Five questions to ask a young man

Abstract

For the despondant, lacking growth or zeal, what hope is there of moving on to gaining blessings? There are a few things I say often, and David Murray has these and some more in a helpful format I now copy.

This post is a direct adaptation theft of David Murray’s note Five questions to ask a depressed person. Read the original first.

Young men have problems. We are immature, not sure where to go. The young man of Proverbs is not stupid, nor set in his wrong ways, but he needs encouragement to turn to Christ. He needs to be told that setting his heart on what is good is necessary. He may be unhappy, despondant or genuinely depressed in some of the cases I know, or just wayward and flapping in the wind. Where is he at?

  1. “Do you accept that you have a problem?”

    Simply because someone wants advice or help doesn’t mean they have chosen wisdom over the company of fools. He might not even know what is right, or be willing to throw his lot in with any course. “It is very common for [young men] to deny” that they need to submit to any authority to grow, or to take charge of their difficulties at all.

  2. “Are you willing to explore all the possible dimensions of this problem?”

    Some people just want a quick-fix to their difficulty finding happiness or fulfilment, acceptance over rejection. But, unless a person is willing to explore all the possible dimensions, most effort will be frustratingly handicapped.

  3. “Do you want to be made whole?”

    We struggle to submit to Christ’s teaching in so many ways, and when large areas of our immature lives are held in our own grasp, it is hard to let go. Part of the sinners’ prayer is a commitment to turning over all our lives to Jesus; it includes a promise and hope in sanctification, but there are many on the borderline who profess Christ but when pressed will not even nominally admit that he justly claims everything. These are tough cases, when it is no different from working with a non-Christian.
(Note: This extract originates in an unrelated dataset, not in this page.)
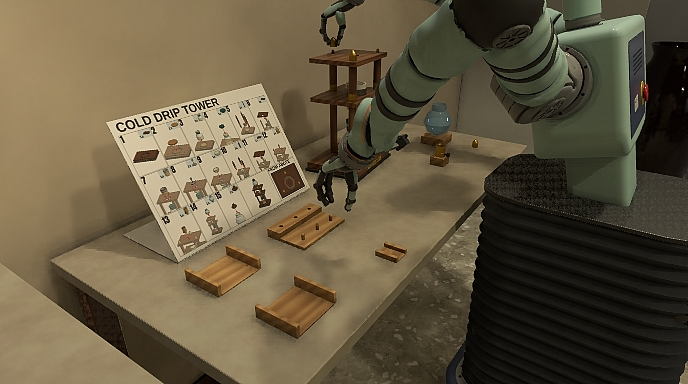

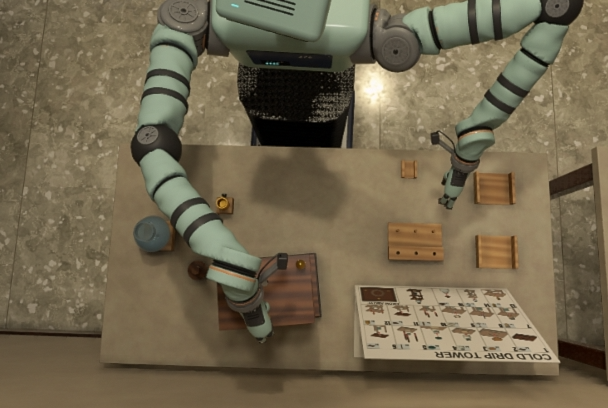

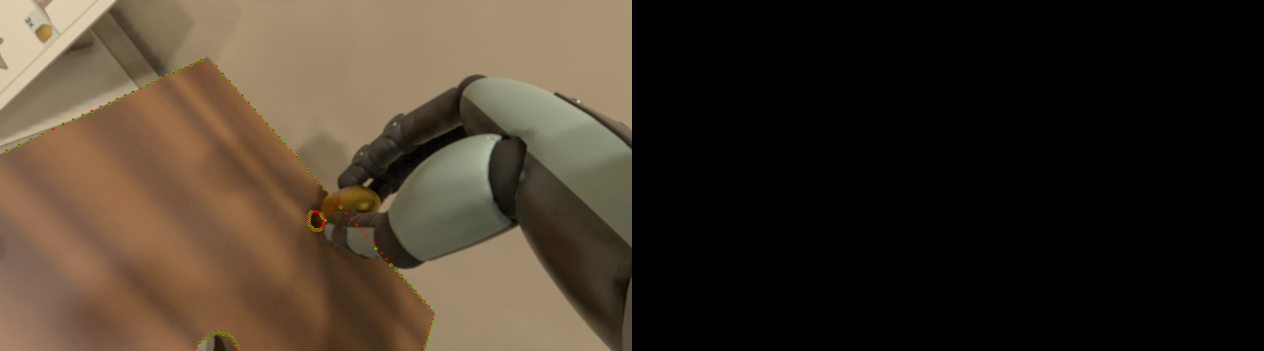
There is no hope of moving forward unless we can exhort each person to ask Christ to give them a desire to have their all.
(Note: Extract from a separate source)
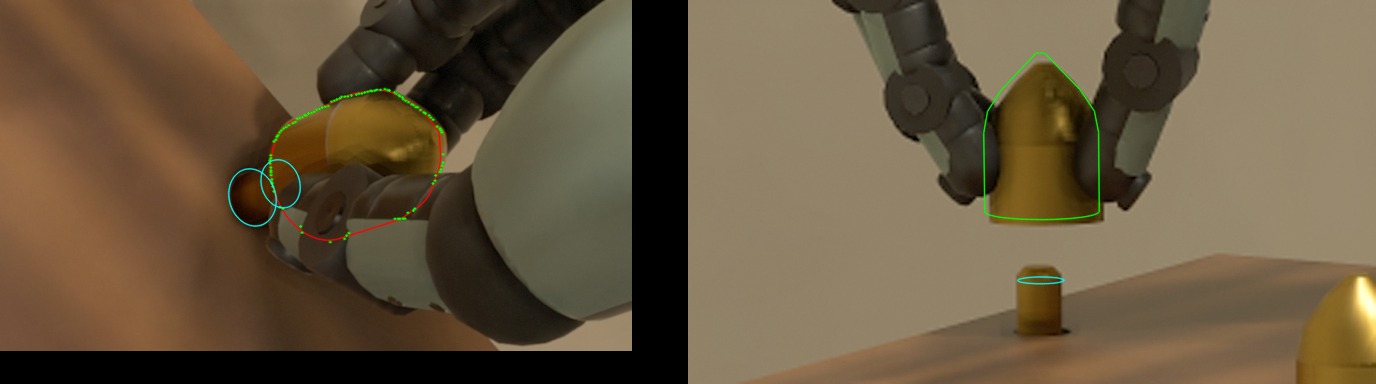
  4. “Are you willing to do what you can to contribute to the healing process?”

    “[P]astors are often faced with the frustrating situation of people who need their help, yet are not taking the steps required to benefit from this help: practical suggestions are not followed through, Scripture is not read, necessary medication is not taken, friendships are shunned, etc.” There is a shining hope on offer, and it takes a desire to have it combined with a willingness to work towards it to see progress.
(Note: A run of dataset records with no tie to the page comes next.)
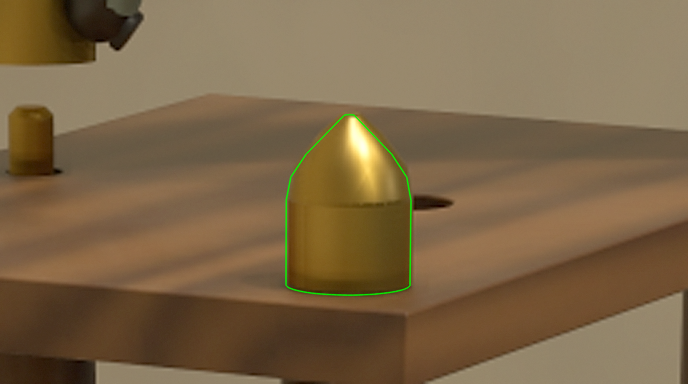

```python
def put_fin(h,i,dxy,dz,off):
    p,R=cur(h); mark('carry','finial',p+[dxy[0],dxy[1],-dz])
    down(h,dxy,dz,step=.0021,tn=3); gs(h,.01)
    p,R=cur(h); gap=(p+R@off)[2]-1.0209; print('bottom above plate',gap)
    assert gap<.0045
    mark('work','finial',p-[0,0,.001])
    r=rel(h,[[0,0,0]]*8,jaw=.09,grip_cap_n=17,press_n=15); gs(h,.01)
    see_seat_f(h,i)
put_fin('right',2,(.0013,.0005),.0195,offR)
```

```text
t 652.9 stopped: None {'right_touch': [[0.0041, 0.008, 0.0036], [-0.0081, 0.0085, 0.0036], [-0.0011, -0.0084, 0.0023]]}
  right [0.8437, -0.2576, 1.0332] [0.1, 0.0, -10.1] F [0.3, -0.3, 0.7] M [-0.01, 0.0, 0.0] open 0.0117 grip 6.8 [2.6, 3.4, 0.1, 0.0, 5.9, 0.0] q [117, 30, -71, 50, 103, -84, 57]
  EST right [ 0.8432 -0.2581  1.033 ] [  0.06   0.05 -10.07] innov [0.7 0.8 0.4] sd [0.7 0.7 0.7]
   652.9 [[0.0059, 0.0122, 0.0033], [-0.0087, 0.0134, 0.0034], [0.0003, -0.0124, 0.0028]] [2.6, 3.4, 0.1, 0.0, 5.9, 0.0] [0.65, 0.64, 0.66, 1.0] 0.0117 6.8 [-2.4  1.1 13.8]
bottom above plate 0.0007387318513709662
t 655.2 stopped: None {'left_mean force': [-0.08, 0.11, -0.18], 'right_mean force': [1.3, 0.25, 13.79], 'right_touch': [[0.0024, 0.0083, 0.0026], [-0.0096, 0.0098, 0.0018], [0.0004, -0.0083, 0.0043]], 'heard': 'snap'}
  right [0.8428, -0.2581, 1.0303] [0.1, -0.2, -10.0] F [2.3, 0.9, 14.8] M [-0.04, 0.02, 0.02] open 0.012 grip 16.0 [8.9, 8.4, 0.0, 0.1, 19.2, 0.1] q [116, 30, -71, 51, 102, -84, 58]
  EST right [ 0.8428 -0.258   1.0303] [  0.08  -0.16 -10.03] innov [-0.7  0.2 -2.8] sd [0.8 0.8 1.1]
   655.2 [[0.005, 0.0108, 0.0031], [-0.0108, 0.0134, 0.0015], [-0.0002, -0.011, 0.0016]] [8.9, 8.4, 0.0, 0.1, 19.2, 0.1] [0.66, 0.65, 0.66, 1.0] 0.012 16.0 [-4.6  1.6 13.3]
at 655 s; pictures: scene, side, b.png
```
  5. “Do you trust me when I tell you that you have good hope of recovery?”

    “As hope is such an important part of recovering from depression, I’d like to ask ‘Do you have hope of getting better?’ However, as depression usually involves a general sense of hopelessness, initially I ask them to trust me that there is hope, rather than have that hope themselves.” This is tough, but the Spirit will bring joy and hope for change and a new heart to all who seek him. Press on, put down nominalism or freewheeling and take up an eager desire for more. Joy, zeal, passion quiet or noisy; these are for absolutely all believers, and each of us is to take them up.